Eighteen-year-old Ripon Hossain of Jessore and 30-year-old Ershad of Comilla said that the pirates beat them up but let the trafficker Jasim run away. They think that the traffickers and the pirates know each other from beforehand. About going to Malaysia by this illegal route, Ripon and Ershad said that going to Malaysia for only 10 thousand taka was like a dream. They had no idea that it was a fraud business until it was too late.

Officer-in-Charge (OC) Mahfuzur Rahman of Cox’s Bazar sadar model police station tells Prothom Alo that on 3 September a trafficker of Magura, Sagar Biswas, had brought nine passengers from Magura to Cox’s Bazar to send them to Malaysia. On 4 September while he was selling them to another trafficker Mohammed Mustafa at a local hotel, the police nabbed them.

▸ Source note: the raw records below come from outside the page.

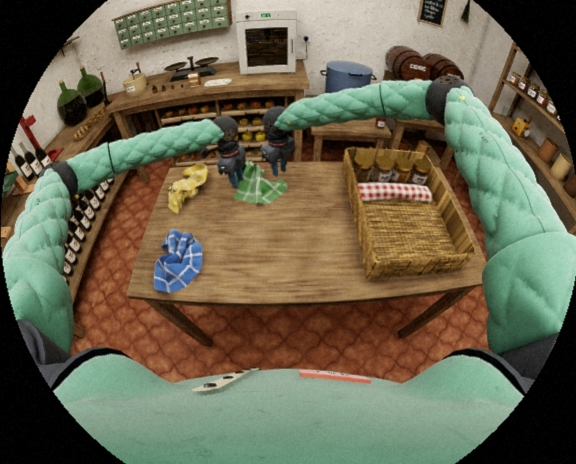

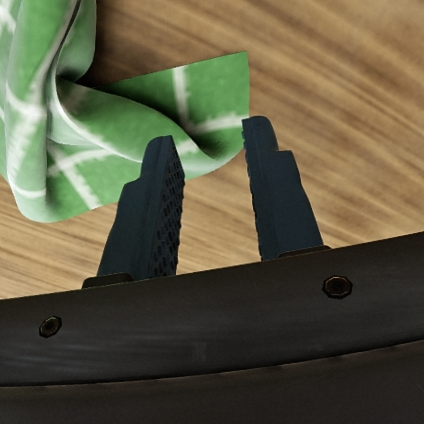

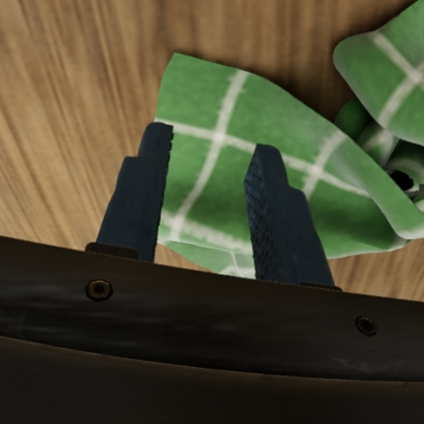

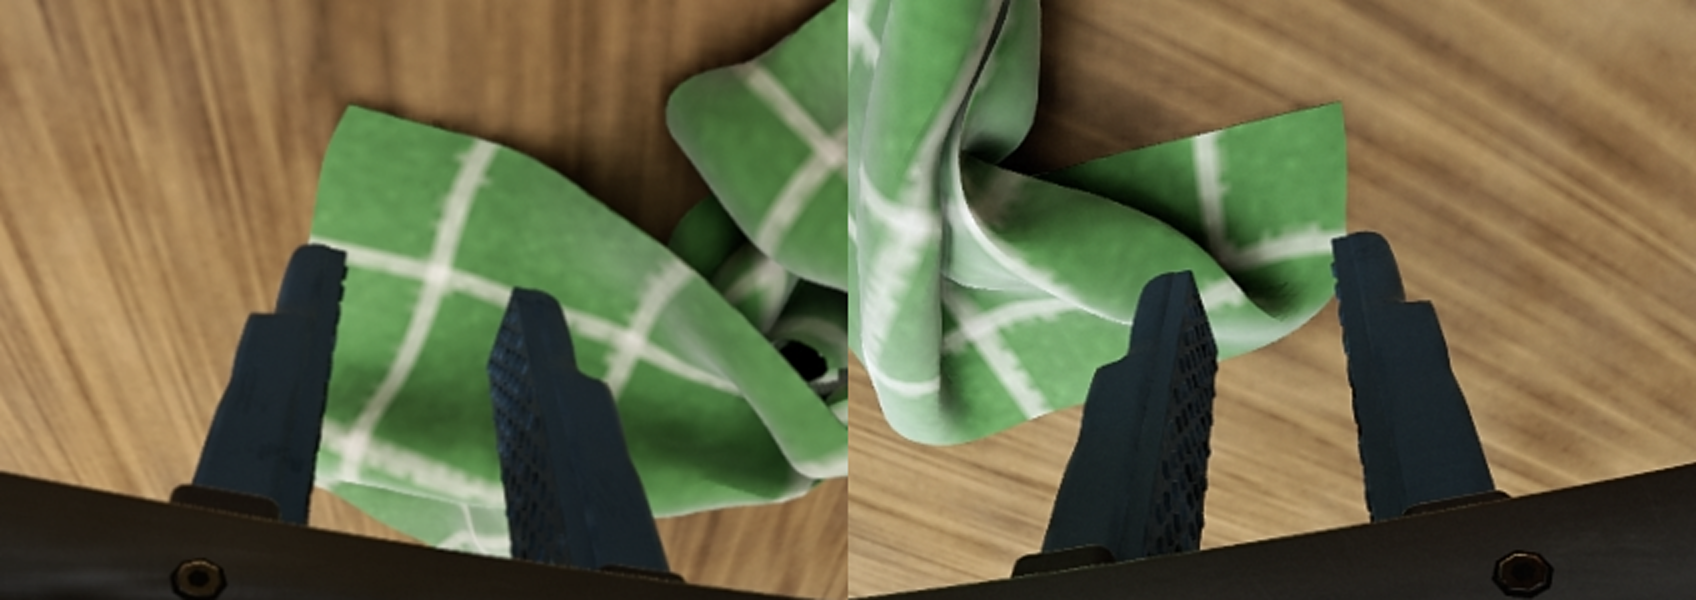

Jamal Uddin and Zubair of Habiganj, both in their twenties, told the local media that while bringing them from Habiganj the trafficker Sagar Biswas has said that he would send them to Malaysia by ship. They wouldn’t have to pay anything at the time, and would only have to pay a small sum after they got their jobs in Malaysia. But then he handed them over to another trafficker in Cox’s Bazar for 15 thousand taka each.

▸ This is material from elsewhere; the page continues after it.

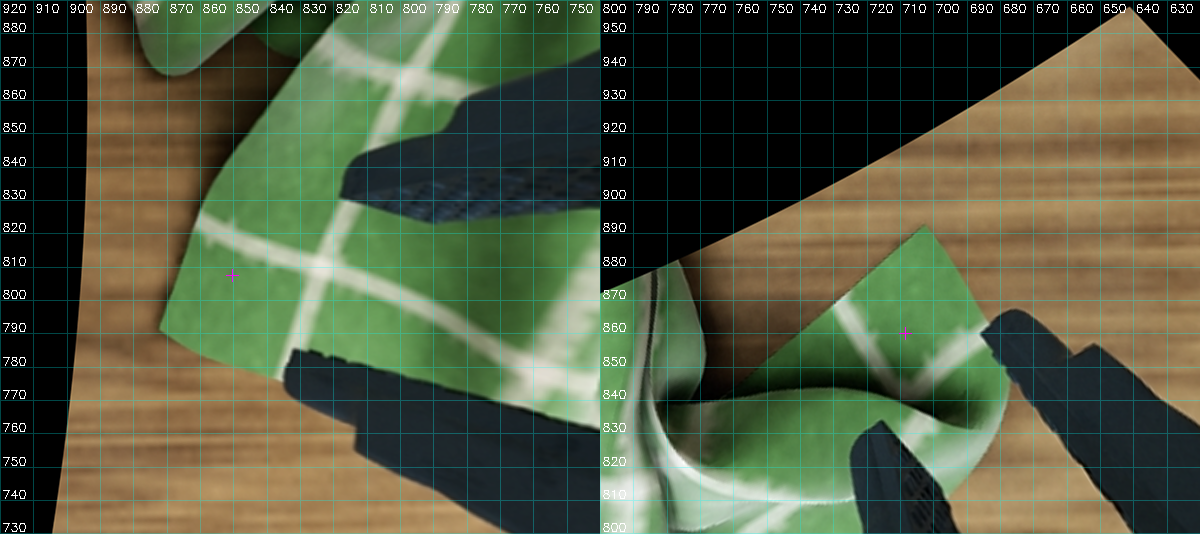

In police detention, Sagar Biswas tells Prothom Alo that there are hundreds of such dealers who bring people from various districts to Cox’s Bazar free of cost. They then receive from 5000 to 15 thousand taka when they hand them over to traffickers there. Human trafficking has become a lucrative business. These passengers are taken to Thailand and other places where they are sold for 200 thousand to 250 thousand per head.

On 4 August a trawler carrying over a hundred passengers was destroyed along the Naziratek coast. Thirty-five-year-old Alam Sheikh of Narsingdi died in the accident. Survivor of the accident, Mohammed Shaheen of Narsingdi, says, “The trawler was destroyed in the turbulent waves during stormy weather on the way to Malaysia.” He managed to survive by clinging on to a barrel and floating to the shore.

Police super Shyamal Kumar Nath of Cox’s Bazar says, “The police has been kept on alert about human trafficking. The police have also been holding rallies and gathering to raise public awareness against trafficking in Ukhia, Teknaf and the sadar upazila.

OC of Teknaf police station Mukhter Hossain says that over the past eight months the police, BGB and other law enforcing agencies caught 533 passengers from the Teknaf coast alone. And 122 cases have been filed against over 400 traffickers in Teknaf police station. The police are endeavouring to end human trafficking completely, he says.